This past week, courts from across the UK weighed in on whether they should weigh in on the purported “illegality” of the recent prorogation of the UK Parliament. The English Court said no (Miller et al v The Prime Minister  EWHC 2381); the Scottish Court said yes (Cherry et al v The Advocate General  CSIH 49); and the court in Northern Ireland ducked the question, but a close read suggests they would likely support the position of the English court (McCord et al v The Prime Minister et al [2019 NIQB 78). And, the Supreme Court of the United Kingdom is set to resolve the question following hearings scheduled to begin September 17, 2019.

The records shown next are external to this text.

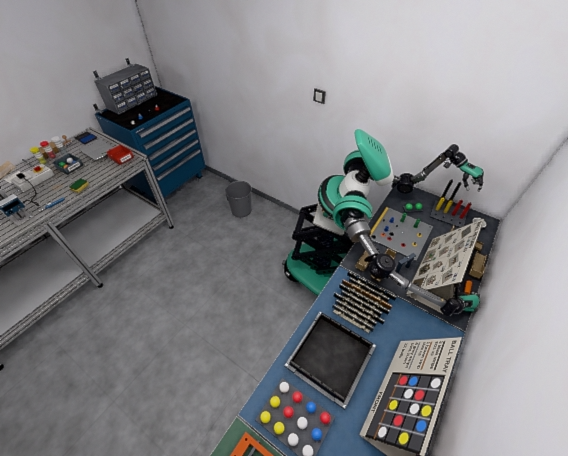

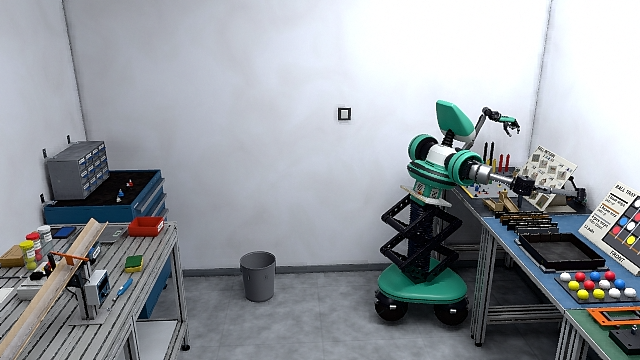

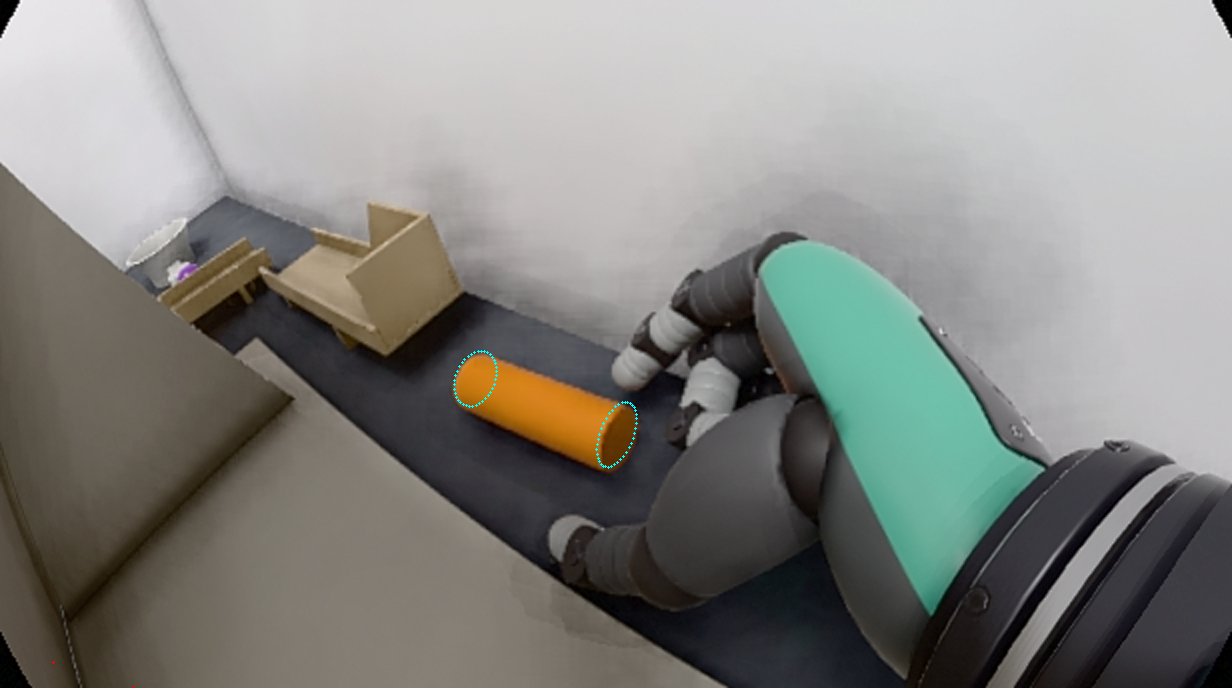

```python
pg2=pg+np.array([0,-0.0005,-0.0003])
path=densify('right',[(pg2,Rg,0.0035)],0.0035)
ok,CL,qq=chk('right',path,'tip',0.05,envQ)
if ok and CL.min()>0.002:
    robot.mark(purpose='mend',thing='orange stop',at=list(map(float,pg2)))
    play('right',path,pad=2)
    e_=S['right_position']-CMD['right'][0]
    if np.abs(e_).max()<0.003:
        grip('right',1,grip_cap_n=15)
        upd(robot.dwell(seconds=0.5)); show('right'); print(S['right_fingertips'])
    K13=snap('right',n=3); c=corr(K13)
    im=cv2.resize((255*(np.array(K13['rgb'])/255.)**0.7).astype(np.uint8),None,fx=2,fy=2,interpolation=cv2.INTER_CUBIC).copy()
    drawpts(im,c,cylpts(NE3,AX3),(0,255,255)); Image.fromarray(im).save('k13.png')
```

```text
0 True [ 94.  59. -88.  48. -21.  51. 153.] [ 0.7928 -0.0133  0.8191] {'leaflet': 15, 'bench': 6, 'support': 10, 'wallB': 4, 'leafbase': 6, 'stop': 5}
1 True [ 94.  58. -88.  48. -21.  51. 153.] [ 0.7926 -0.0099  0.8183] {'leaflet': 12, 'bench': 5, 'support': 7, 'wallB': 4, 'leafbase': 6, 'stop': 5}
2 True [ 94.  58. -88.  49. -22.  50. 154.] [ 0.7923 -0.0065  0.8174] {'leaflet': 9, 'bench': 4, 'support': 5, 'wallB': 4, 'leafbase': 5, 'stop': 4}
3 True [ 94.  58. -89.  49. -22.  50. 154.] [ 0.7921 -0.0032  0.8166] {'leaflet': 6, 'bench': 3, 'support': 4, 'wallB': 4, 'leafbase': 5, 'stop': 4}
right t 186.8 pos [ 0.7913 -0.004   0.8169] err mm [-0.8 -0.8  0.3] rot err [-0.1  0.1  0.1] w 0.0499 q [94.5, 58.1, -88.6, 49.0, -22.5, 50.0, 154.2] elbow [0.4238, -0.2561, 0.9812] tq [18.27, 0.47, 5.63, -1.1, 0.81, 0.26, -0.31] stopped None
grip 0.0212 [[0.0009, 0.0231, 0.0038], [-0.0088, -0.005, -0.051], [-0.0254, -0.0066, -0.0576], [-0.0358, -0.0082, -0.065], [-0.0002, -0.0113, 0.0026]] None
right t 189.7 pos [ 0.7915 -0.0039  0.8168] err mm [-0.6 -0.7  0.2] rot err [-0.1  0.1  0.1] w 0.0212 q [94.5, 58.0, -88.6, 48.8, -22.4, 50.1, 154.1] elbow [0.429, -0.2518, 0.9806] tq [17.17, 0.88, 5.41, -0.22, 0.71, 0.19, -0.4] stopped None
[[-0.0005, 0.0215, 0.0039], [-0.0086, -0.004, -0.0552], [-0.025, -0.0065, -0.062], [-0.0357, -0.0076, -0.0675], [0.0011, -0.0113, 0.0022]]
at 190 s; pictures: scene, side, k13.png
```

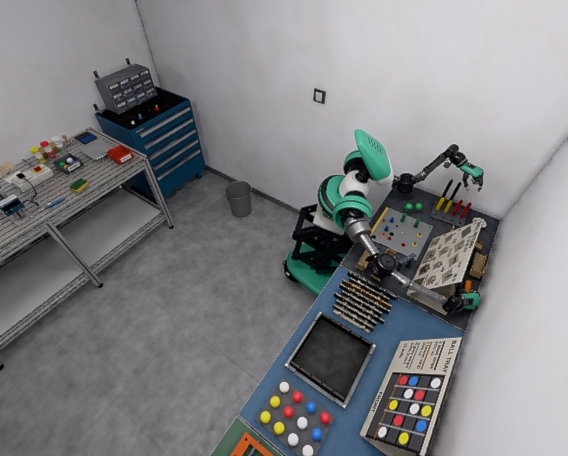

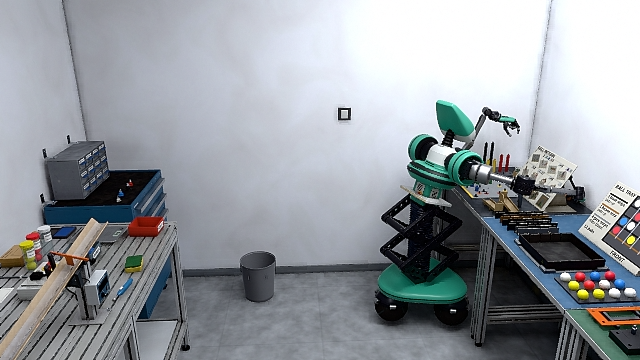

The facts and speculation surrounding the prorogation are generally well known. The UK is on the verge of leaving the European Union (Brexit) on October 31, regardless of whether they have an Agreement with the EU on the terms of leaving. The government claims it would like a deal but is prepared to leave on October 31 without one. It is not prepared to extend the deadline. Parliament is concerned about leaving without a deal and has passed legislation, over the objection of the government, requiring the Prime Minister to ask for an extension of the deadline until January 31, 2020 if a deal is not reached and brought to Parliament for its consideration by October 19. One of the major issues is the “Irish back-stop” contained in the previous agreement that would leave the UK within a customs union with the EU while permanent arrangements for dealing with the border between the Republic of Ireland and Northern Ireland are worked out.
The Prime Minister is not happy with the degree to which his position is seemingly being undermined by Parliament. On August 28, 2019 the Prime Minister, through the Privy Council, asked the Queen to prorogue Parliament from sometime in the week of September 9 until October 14. Parliament sat the week of September 2, during which it passed the extension legislation mentioned above. It then sat on September 9 (into the early hours of September 10), when the prorogation took place. During these few sitting days the Prime Minister tried, through votes, to have Parliament dissolved pursuant to the Fixed-term Parliaments Act but was not successful.
The publicly avowed reason for the prorogation request was to allow a new Prime Minister a new fresh start with a new session of Parliament and a Queen’s speech on October 14. The Opposition and a number of others believed that the real reason for the prorogation, and the length (five weeks as opposed to the average ten days) was to thwart Parliament’s attempts to delay Brexit or to hold the government to account for its negotiations and preparations for the effects of a no-deal Brexit.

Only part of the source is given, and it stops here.